The impressive address could serve him now, mused Converse, as the taxi weaved maniacally through the midafternoon traffic on the Champs-Elysées toward the Avenue George V. If he made any progress—and he intended to make progress—with men around Bertholdier or Bertholdier himself, the expensive hotel would fit the image of an unknown client who had sent his personal attorney on a very confidential search. Of course, he had no reservation, an oversight to be blamed on a substituting secretary.
He was greeted warmly by the assistant manager, albeit with surprise and finally apologies. No telexed request for reservations had come from Talbot, Brooks and Simon in New York, but naturally, accommodations would be found for an old friend. They were; the standard two-room suite on the second floor, and before Joel could unpack, a steward brought a bottle of the Scotch whisky he preferred, substituting it for the existing brand on the dry bar. He had forgotten the accuracy of the copious notes such hotels kept on repeating guests. Second floor, the right whisky, and no doubt during the evening he would be reminded that he usually requested a wake-up call for seven o’clock in the morning. It would be the same.
But it was close to five o’clock in the afternoon now. If he was going to reach Mattilon before the lawyer left his office for the day, he had to do so quickly. If René could have drinks with him, it would be a start. Either Mattilon was his man or he was not, and the thought of losing even an hour of any kind of progress was disturbing. He reached for the Paris directory on a shelf beneath the phone on the bedside table; he looked up the firm’s number and dialed.
“Good Christ, Joel!” exclaimed the Frenchman. “I read about that terrible business in Geneva! It was in the morning papers and I tried to call you—Le Richemond, of course—but they said you’d checked out. Are you all right?”
“I’m fine. I was just there, that’s all.”
“He was American. Did you know him?”
“Only across a table. By the way, that cra
p about his having something to do with narcotics was just that. Crap. He was cornered, robbed, shot and set up for postmortem confusion.”

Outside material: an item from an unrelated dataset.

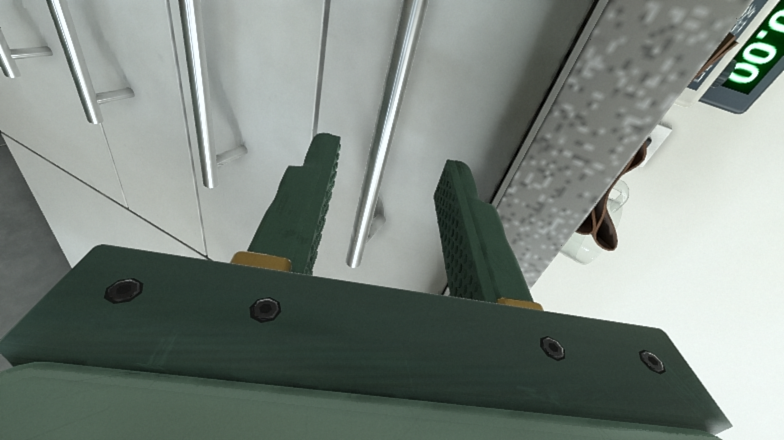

“And an overzealous official leaped at the obvious, trying to protect his city’s image. I know; it was made clear.… It’s all so horrible. Crime, killing, terrorism; it spreads everywhere. Less so here in Paris, thank God.”
“You don’t need muggers, the taxi drivers more than fill the bill. Except nastier, maybe.”
“You are, as always, impossible, my friend! When can we get together?”
Converse paused. “I was hoping tonight. After you left the office.”
“It’s very short notice, mon ami. I wish you had called before.”
“I just got in ten minutes ago.”
“But you left Geneva—”
“I had business in Athens,” interrupted Joel.
“Ah, yes, the money flees from the Greeks these days. Precipitously, I think. Just as it was here.”
“How about drinks, René. It’s important.”
It was Mattilon’s turn to pause; it was obvious he had caught the trace of urgency in Converse’s brevity, in his voice. “Of course,” said the Frenchman. “You’re at the George Cinq, I assume?”
“Yes.”
“I’ll be there as soon as I can. Say, forty-five minutes.”
“Thanks very much. I’ll get a couple of chairs in the gallery.”
“I’ll find you.”
That area of the immense marble-arched lobby outside the tinted glass doors of the George V bar is known informally as the “gallery” by habitués, its name derived from the fact that there is an art gallery narrowly enclosed within a corridor of clear glass on the left. However, just as reasonably, the name fits the luxurious room itself. The deeply cushioned cut-velvet chairs, settees, and polished low, dark tables that line the marble walls are beneath works of art—mammoth tapestries from long-forgotten châteaux and huge heroic canvases by artists, both old and new. And the smooth stone of the floor is covered with giant Oriental rugs, while affixed to the high ceiling are a series of intricate chandeliers, throwing soft light through filigrees of lacelike gold.